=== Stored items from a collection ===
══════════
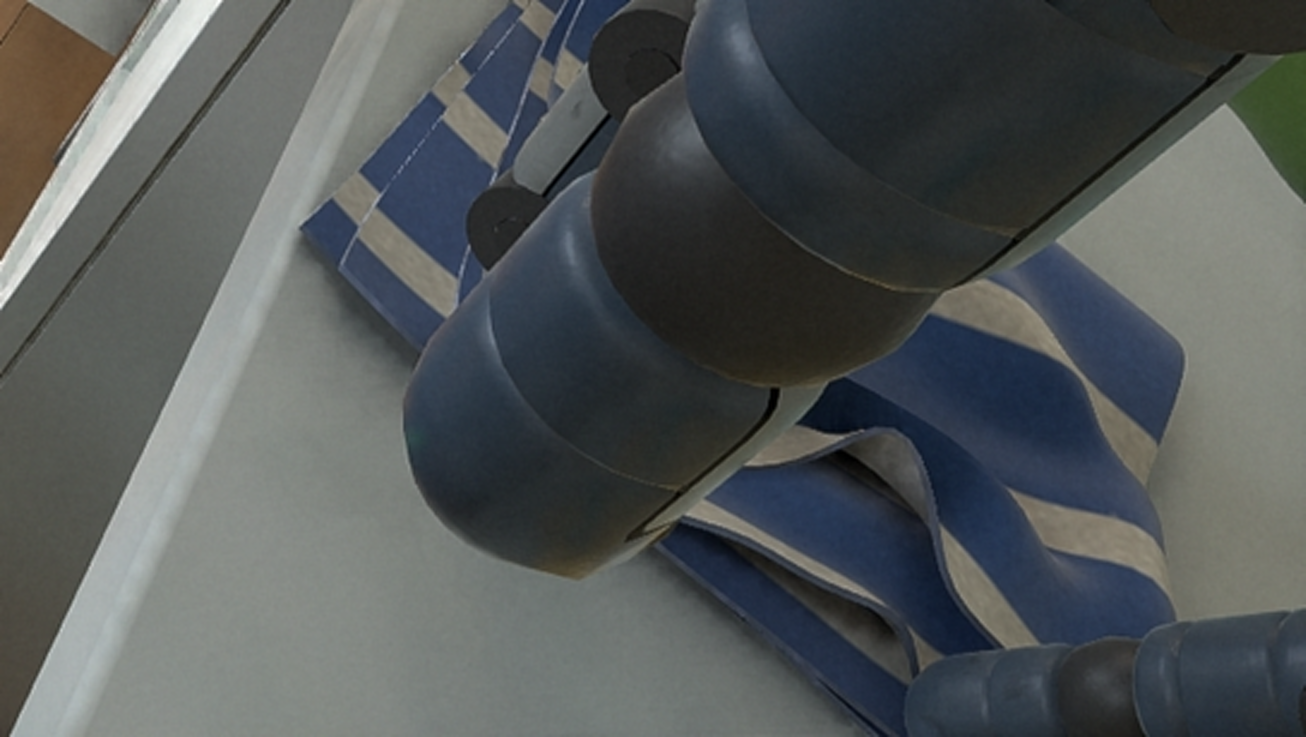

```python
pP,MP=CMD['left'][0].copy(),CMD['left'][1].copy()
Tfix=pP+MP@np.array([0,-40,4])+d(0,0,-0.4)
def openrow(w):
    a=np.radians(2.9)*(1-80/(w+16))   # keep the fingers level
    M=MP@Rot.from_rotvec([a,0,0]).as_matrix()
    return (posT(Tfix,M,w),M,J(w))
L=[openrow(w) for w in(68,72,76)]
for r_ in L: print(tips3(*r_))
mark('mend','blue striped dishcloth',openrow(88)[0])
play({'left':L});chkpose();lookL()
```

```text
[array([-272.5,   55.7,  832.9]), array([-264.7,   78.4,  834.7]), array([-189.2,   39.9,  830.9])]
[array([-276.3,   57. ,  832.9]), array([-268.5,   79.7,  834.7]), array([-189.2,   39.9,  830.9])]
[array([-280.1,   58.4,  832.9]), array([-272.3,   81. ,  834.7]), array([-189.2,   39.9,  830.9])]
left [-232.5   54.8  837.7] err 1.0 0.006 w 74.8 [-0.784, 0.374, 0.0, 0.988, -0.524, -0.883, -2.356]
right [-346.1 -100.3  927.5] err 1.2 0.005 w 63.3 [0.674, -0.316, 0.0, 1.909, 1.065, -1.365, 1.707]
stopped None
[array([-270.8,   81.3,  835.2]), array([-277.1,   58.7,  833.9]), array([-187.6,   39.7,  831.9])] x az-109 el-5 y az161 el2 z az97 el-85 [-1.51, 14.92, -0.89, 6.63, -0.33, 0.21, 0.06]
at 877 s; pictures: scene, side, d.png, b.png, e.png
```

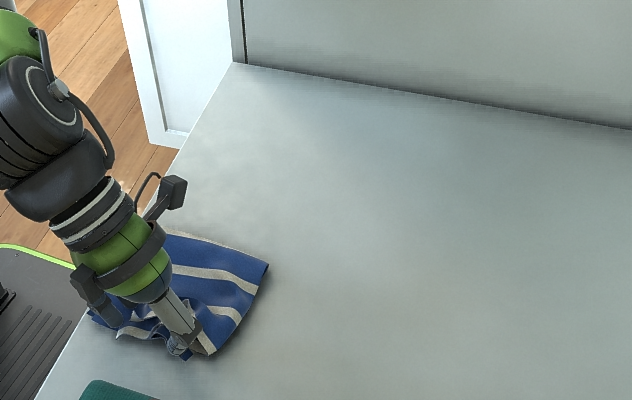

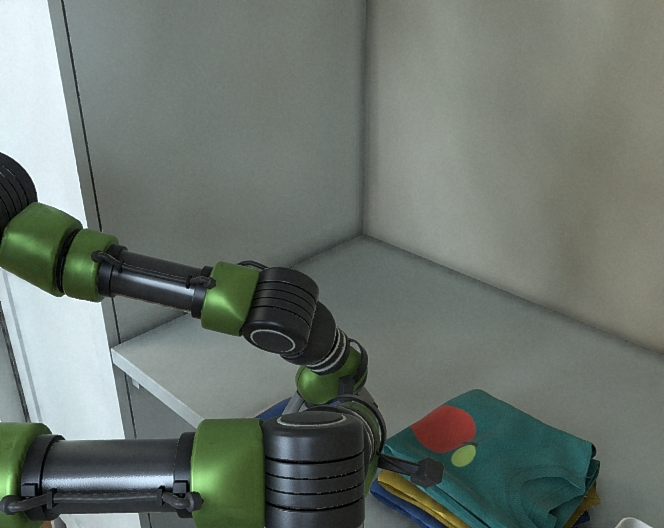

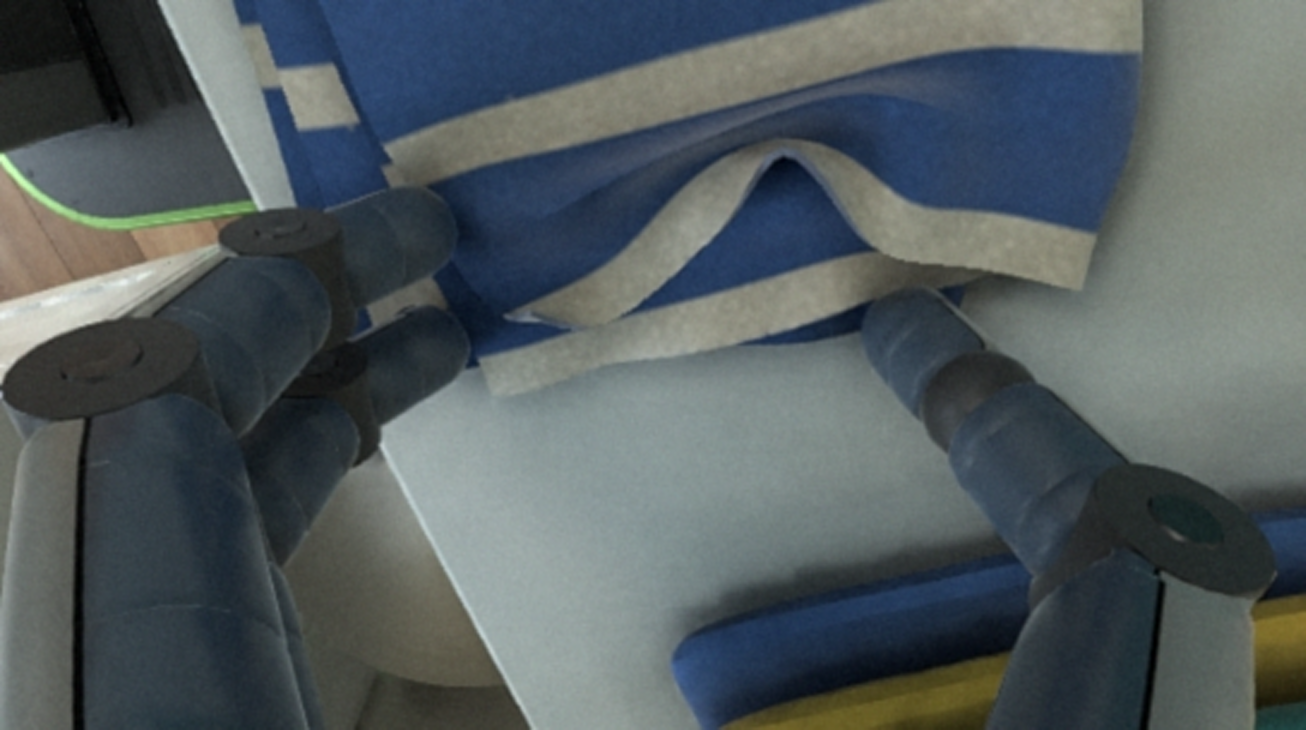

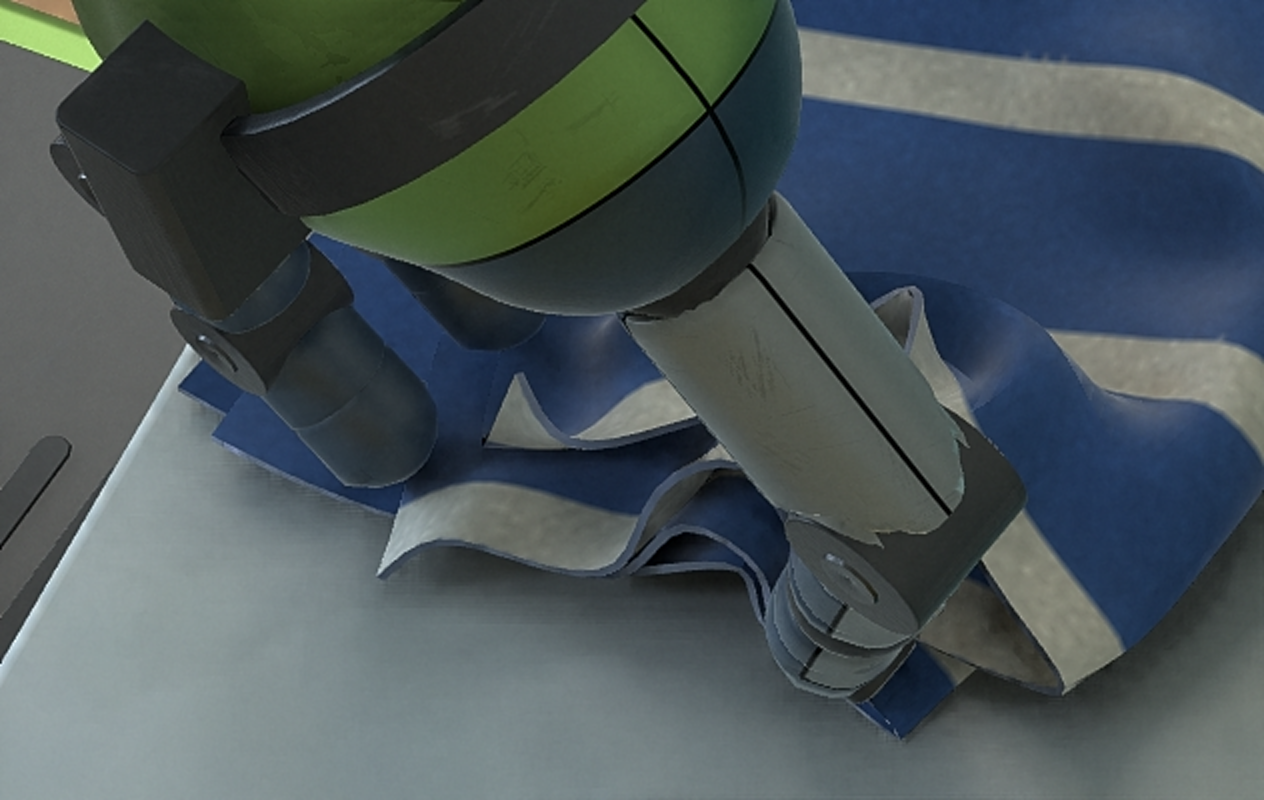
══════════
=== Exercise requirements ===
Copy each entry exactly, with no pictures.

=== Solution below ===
```python
pP,MP=CMD['left'][0].copy(),CMD['left'][1].copy()
Tfix=pP+MP@np.array([0,-40,4])+d(0,0,-0.4)
def openrow(w):
    a=np.radians(2.9)*(1-80/(w+16))   # keep the fingers level
    M=MP@Rot.from_rotvec([a,0,0]).as_matrix()
    return (posT(Tfix,M,w),M,J(w))
L=[openrow(w) for w in(68,72,76)]
for r_ in L: print(tips3(*r_))
mark('mend','blue striped dishcloth',openrow(88)[0])
play({'left':L});chkpose();lookL()
```

```text
[array([-272.5,   55.7,  832.9]), array([-264.7,   78.4,  834.7]), array([-189.2,   39.9,  830.9])]
[array([-276.3,   57. ,  832.9]), array([-268.5,   79.7,  834.7]), array([-189.2,   39.9,  830.9])]
[array([-280.1,   58.4,  832.9]), array([-272.3,   81. ,  834.7]), array([-189.2,   39.9,  830.9])]
left [-232.5   54.8  837.7] err 1.0 0.006 w 74.8 [-0.784, 0.374, 0.0, 0.988, -0.524, -0.883, -2.356]
right [-346.1 -100.3  927.5] err 1.2 0.005 w 63.3 [0.674, -0.316, 0.0, 1.909, 1.065, -1.365, 1.707]
stopped None
[array([-270.8,   81.3,  835.2]), array([-277.1,   58.7,  833.9]), array([-187.6,   39.7,  831.9])] x az-109 el-5 y az161 el2 z az97 el-85 [-1.51, 14.92, -0.89, 6.63, -0.33, 0.21, 0.06]
at 877 s; pictures: scene, side, d.png, b.png, e.png
```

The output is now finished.